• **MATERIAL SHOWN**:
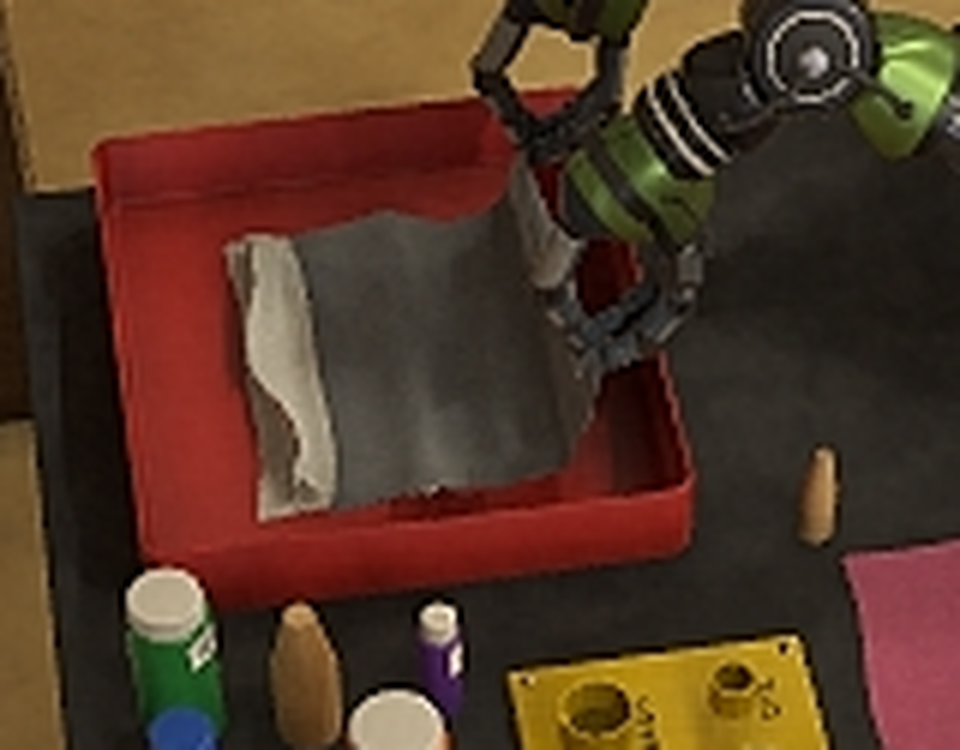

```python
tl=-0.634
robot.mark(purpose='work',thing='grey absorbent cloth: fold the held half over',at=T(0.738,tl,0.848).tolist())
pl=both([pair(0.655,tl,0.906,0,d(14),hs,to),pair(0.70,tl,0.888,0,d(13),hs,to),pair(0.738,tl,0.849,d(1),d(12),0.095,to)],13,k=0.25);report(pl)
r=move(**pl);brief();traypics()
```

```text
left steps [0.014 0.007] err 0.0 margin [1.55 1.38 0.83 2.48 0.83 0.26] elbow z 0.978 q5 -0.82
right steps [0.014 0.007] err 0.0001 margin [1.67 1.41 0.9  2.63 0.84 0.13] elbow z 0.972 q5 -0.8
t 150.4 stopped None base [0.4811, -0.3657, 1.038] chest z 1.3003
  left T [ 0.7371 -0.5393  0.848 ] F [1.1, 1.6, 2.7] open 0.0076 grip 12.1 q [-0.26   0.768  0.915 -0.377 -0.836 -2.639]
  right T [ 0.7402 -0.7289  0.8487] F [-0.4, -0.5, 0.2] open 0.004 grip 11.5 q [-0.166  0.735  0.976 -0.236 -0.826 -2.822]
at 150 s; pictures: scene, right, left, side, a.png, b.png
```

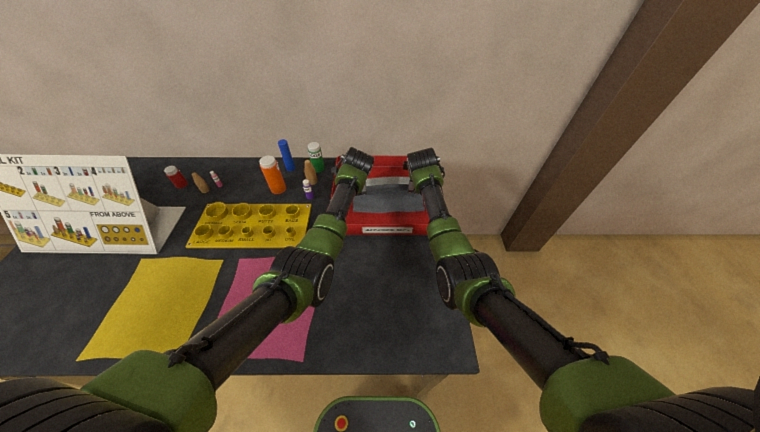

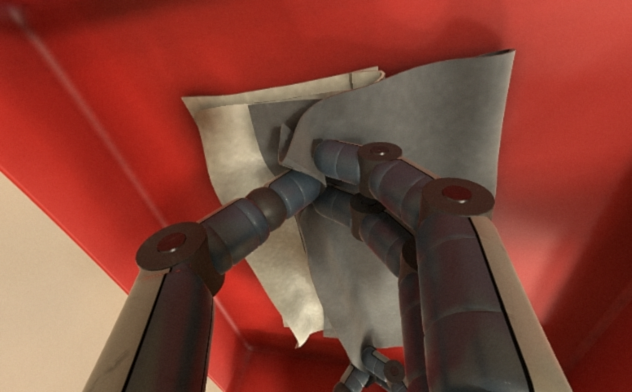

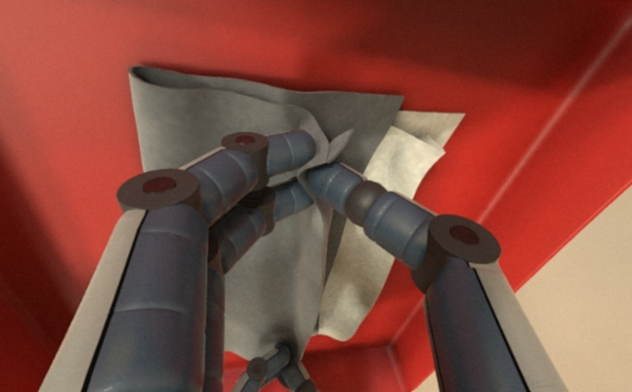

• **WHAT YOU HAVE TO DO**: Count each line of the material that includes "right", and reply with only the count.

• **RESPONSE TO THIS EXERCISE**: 3